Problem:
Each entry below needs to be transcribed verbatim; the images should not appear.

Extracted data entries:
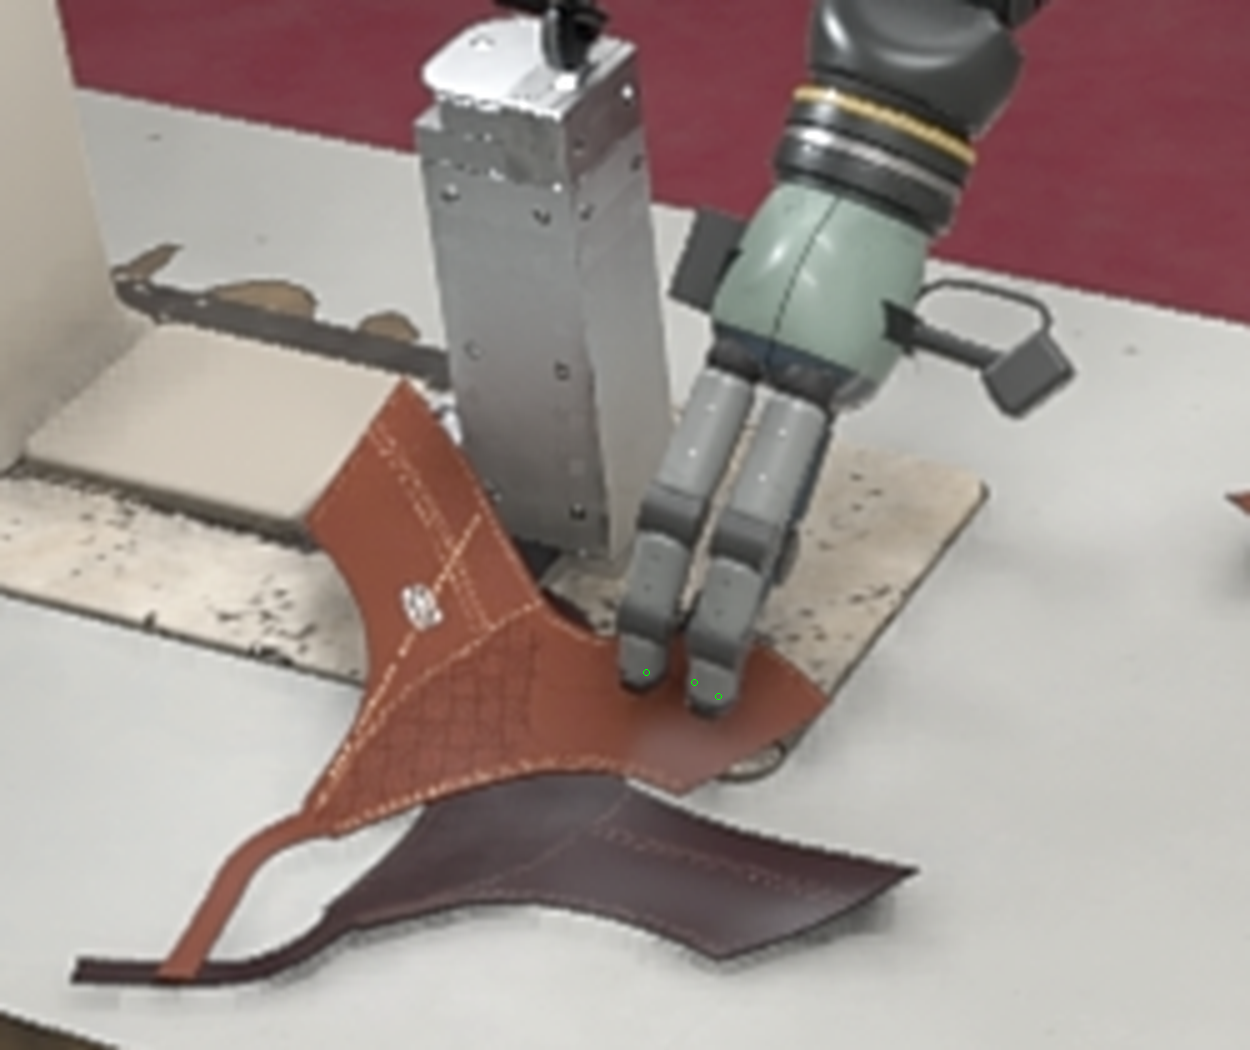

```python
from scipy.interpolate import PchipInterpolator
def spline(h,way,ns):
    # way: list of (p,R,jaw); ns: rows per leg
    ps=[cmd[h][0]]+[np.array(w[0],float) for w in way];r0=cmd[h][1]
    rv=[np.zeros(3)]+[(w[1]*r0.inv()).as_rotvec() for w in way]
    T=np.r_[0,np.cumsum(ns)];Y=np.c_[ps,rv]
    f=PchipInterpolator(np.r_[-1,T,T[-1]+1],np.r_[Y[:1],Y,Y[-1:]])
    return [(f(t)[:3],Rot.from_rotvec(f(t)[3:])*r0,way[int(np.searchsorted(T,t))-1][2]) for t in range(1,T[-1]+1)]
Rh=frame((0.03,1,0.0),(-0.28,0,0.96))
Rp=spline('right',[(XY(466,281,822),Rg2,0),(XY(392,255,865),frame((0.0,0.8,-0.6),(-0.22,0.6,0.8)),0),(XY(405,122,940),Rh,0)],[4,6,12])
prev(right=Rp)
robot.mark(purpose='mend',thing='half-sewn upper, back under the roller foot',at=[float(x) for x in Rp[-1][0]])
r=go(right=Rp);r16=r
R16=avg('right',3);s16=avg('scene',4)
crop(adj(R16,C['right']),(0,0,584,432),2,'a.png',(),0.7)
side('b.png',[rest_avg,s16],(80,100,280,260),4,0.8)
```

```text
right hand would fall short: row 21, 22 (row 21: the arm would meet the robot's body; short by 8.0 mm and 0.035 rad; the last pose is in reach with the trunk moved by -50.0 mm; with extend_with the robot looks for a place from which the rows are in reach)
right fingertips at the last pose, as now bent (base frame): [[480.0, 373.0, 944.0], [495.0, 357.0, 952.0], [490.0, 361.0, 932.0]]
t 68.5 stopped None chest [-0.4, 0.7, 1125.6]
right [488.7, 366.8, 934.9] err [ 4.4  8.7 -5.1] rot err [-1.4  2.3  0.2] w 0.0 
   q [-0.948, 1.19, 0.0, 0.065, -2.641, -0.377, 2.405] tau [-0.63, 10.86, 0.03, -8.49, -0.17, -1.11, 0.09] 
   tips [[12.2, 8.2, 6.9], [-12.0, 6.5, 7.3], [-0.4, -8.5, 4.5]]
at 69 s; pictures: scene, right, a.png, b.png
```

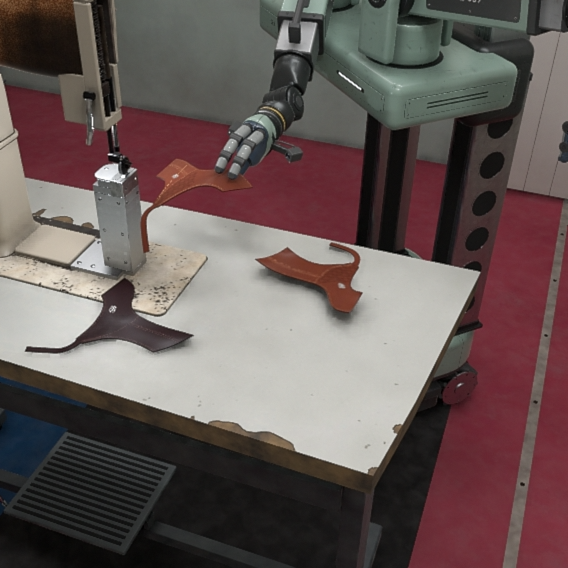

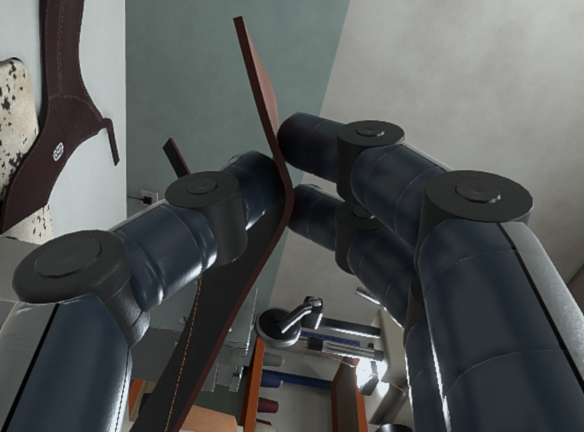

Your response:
```python
from scipy.interpolate import PchipInterpolator
def spline(h,way,ns):
    # way: list of (p,R,jaw); ns: rows per leg
    ps=[cmd[h][0]]+[np.array(w[0],float) for w in way];r0=cmd[h][1]
    rv=[np.zeros(3)]+[(w[1]*r0.inv()).as_rotvec() for w in way]
    T=np.r_[0,np.cumsum(ns)];Y=np.c_[ps,rv]
    f=PchipInterpolator(np.r_[-1,T,T[-1]+1],np.r_[Y[:1],Y,Y[-1:]])
    return [(f(t)[:3],Rot.from_rotvec(f(t)[3:])*r0,way[int(np.searchsorted(T,t))-1][2]) for t in range(1,T[-1]+1)]
Rh=frame((0.03,1,0.0),(-0.28,0,0.96))
Rp=spline('right',[(XY(466,281,822),Rg2,0),(XY(392,255,865),frame((0.0,0.8,-0.6),(-0.22,0.6,0.8)),0),(XY(405,122,940),Rh,0)],[4,6,12])
prev(right=Rp)
robot.mark(purpose='mend',thing='half-sewn upper, back under the roller foot',at=[float(x) for x in Rp[-1][0]])
r=go(right=Rp);r16=r
R16=avg('right',3);s16=avg('scene',4)
crop(adj(R16,C['right']),(0,0,584,432),2,'a.png',(),0.7)
side('b.png',[rest_avg,s16],(80,100,280,260),4,0.8)
```

```text
right hand would fall short: row 21, 22 (row 21: the arm would meet the robot's body; short by 8.0 mm and 0.035 rad; the last pose is in reach with the trunk moved by -50.0 mm; with extend_with the robot looks for a place from which the rows are in reach)
right fingertips at the last pose, as now bent (base frame): [[480.0, 373.0, 944.0], [495.0, 357.0, 952.0], [490.0, 361.0, 932.0]]
t 68.5 stopped None chest [-0.4, 0.7, 1125.6]
right [488.7, 366.8, 934.9] err [ 4.4  8.7 -5.1] rot err [-1.4  2.3  0.2] w 0.0 
   q [-0.948, 1.19, 0.0, 0.065, -2.641, -0.377, 2.405] tau [-0.63, 10.86, 0.03, -8.49, -0.17, -1.11, 0.09] 
   tips [[12.2, 8.2, 6.9], [-12.0, 6.5, 7.3], [-0.4, -8.5, 4.5]]
at 69 s; pictures: scene, right, a.png, b.png
```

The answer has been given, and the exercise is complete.